However, when I look at the klist file with my understanding, I still
find myself confused. You mentioned that "this vector points 'outside'
the conventional 'cube,'" and I fully understand this statement. I
understand that Cartesian coordinates may extend beyond the 0..1 range.
However, what I am referring to are internal coordinates. In my
understanding, the point "64 6 6 6 4 1.0" lies outside the 0..1 range of
internal coordinates, which means it is outside the reciprocal unit
cell. Therefore, in my understanding, this point needs to be mapped into
the reciprocal unit cell.
The klist file gives the k-point in cartesian fractional coordinates in
the reciprocal lattice, not in internal coordinates .
However, after it is mapped into the reciprocal unit cell, I believe it
is equivalent to the point "22 2 2 2 4 1.0."
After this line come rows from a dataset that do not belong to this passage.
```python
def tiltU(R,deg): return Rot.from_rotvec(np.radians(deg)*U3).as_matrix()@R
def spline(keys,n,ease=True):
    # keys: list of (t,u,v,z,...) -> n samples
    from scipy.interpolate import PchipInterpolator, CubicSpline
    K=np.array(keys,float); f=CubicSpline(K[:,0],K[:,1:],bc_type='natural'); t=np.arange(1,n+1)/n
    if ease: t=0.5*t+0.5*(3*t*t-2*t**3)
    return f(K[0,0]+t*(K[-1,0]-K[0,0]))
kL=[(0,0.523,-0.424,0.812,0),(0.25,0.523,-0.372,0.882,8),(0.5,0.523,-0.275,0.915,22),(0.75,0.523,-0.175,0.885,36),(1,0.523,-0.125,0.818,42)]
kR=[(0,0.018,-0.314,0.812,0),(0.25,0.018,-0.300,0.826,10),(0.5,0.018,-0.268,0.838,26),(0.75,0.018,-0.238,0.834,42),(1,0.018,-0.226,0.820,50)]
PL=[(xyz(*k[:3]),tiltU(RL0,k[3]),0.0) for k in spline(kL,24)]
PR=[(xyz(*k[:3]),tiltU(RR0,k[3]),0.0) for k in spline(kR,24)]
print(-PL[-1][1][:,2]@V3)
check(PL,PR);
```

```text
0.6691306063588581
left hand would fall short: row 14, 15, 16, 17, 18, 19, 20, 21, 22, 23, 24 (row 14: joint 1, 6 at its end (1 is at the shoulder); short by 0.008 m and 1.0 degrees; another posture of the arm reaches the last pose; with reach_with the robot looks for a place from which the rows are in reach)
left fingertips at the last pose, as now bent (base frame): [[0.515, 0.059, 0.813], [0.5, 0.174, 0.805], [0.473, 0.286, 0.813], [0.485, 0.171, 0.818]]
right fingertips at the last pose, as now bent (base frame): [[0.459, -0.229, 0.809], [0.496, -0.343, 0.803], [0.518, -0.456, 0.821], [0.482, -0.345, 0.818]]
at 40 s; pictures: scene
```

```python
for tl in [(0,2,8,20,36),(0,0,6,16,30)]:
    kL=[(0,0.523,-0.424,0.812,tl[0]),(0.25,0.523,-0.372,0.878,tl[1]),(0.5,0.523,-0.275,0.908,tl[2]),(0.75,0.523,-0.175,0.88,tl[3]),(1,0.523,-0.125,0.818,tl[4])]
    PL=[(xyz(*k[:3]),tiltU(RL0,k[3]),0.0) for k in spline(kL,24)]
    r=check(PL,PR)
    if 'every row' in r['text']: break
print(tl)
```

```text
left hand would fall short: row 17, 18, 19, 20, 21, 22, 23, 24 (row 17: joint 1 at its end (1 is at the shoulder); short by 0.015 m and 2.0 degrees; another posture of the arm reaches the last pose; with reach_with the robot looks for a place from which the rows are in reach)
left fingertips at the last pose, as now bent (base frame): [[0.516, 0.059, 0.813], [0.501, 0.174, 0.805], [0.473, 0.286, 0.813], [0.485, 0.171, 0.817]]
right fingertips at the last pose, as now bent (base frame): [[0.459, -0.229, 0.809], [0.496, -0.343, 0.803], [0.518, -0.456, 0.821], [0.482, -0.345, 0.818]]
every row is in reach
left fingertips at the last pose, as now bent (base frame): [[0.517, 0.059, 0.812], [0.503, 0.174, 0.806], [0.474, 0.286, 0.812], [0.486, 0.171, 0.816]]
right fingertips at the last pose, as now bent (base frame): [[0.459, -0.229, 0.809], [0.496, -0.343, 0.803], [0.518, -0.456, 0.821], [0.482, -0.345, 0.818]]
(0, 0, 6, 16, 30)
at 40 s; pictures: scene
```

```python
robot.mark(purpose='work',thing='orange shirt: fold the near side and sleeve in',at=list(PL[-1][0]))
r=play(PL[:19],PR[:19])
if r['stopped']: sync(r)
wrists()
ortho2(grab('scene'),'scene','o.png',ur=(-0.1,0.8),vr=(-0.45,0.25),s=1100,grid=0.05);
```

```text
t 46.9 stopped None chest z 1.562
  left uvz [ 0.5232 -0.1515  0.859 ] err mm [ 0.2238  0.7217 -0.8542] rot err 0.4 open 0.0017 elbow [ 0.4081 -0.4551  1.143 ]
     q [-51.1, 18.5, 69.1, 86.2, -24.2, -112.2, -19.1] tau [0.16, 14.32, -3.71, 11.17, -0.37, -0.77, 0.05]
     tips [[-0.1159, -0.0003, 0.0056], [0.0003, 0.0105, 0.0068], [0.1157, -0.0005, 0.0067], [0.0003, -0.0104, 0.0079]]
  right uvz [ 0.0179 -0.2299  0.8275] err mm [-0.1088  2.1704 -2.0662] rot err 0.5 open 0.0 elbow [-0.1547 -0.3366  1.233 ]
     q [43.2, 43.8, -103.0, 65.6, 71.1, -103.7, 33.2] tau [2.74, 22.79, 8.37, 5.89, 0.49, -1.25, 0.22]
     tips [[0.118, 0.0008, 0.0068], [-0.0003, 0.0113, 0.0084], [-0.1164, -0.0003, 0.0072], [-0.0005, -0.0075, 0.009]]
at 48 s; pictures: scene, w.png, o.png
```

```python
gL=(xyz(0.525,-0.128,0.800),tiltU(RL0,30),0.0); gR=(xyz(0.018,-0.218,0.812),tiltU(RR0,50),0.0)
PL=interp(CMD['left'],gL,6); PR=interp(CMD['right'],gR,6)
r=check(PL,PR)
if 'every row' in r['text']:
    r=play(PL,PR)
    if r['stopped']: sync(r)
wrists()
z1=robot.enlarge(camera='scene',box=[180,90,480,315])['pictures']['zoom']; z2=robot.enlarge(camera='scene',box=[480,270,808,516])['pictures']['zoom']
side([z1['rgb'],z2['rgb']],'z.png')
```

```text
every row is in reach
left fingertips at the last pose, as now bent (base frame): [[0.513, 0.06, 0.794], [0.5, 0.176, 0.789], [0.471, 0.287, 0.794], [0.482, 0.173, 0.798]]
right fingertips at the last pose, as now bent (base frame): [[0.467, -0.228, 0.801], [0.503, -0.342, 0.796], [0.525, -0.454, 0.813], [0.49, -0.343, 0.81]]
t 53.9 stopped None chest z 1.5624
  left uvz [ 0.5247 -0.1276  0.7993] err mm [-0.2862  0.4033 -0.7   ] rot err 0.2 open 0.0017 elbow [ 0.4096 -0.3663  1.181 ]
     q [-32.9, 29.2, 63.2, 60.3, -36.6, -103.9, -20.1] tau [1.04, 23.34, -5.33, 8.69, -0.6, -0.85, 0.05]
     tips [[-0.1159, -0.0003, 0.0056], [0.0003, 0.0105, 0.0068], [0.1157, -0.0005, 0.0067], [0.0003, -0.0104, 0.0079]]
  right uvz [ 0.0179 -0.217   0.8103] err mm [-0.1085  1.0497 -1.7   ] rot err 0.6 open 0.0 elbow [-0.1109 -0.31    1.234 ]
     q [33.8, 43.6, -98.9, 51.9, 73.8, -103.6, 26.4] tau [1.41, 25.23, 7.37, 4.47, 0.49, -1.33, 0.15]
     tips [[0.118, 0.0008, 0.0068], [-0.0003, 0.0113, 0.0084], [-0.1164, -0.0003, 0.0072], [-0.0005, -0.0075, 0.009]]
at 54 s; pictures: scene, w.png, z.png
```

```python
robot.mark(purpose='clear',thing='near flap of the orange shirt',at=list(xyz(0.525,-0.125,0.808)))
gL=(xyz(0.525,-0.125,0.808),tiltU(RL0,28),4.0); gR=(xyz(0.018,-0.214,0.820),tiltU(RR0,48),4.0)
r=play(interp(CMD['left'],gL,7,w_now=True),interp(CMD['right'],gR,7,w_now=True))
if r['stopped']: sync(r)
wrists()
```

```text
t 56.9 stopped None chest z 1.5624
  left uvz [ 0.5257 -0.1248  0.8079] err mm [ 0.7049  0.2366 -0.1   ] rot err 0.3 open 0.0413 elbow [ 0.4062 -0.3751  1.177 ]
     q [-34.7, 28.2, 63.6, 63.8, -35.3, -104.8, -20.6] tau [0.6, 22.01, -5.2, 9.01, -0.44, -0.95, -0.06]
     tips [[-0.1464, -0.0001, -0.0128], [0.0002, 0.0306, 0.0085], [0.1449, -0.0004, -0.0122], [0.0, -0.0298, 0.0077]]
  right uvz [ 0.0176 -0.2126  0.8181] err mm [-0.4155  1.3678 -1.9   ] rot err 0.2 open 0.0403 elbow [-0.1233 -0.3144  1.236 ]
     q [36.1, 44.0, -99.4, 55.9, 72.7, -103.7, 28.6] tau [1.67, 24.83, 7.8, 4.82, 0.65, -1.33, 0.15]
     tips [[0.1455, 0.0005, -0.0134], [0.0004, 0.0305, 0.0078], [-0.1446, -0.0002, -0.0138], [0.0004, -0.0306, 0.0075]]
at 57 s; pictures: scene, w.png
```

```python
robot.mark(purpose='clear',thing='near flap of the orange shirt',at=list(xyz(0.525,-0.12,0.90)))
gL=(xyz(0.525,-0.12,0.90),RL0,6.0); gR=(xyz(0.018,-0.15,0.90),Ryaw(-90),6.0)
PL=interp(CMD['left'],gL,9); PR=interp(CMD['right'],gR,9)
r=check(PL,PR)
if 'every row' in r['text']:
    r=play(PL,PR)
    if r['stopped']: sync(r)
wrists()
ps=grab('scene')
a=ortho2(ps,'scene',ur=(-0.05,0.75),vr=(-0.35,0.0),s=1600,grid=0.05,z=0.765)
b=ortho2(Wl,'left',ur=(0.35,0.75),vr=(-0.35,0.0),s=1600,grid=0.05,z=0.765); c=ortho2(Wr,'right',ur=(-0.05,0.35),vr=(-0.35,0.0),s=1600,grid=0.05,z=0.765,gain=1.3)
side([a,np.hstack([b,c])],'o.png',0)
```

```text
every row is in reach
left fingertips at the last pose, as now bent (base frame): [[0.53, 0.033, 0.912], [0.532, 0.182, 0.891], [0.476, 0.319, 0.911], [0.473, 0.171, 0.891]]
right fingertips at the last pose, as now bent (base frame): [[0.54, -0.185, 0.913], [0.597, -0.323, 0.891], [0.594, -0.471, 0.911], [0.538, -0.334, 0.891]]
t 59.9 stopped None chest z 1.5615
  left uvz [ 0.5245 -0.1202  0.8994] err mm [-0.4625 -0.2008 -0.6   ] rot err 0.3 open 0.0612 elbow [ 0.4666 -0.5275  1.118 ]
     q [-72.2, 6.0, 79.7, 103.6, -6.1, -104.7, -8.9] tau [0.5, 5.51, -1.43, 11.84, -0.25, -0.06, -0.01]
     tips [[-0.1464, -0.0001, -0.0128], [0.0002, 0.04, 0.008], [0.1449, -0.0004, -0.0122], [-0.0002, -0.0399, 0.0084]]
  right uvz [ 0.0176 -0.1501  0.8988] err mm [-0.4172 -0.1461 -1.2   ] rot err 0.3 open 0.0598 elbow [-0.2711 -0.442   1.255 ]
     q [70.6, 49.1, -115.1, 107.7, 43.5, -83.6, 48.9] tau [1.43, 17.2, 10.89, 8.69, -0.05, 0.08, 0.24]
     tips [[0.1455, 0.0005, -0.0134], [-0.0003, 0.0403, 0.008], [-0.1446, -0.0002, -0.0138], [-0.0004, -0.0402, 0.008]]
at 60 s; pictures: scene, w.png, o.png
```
No ! In cartesian coordinates the BZ does NOT go from 0 to 1 !!!
As I wrote before, the transformation is done via multiplication of the
vector with one of the bravais matrices listed in outputkgen.
Yet, for an FBZ klist, I
believe there shouldn't be two equivalent k points, and indeed, in
output1, the eigenvalues of these two points are different.
So, I have been requesting if you could provide the internal coordinates
for these two points, as well as the transformation formula. I believe
only by doing so can my confusion be resolved.
Thank you again for your assistance.
Best regards
------------------ Original ------------------
From: "A Mailing list for WIEN2k users" <peter.bl...@tuwien.ac.at>;
Date: Fri, Mar 22, 2024 04:36 PM
To: "wien"<wien@zeus.theochem.tuwien.ac.at>;
Subject: Re: [Wien] Inconsistency in kgen
In outputkgen the direct and reciprocal bravais matrices are printed.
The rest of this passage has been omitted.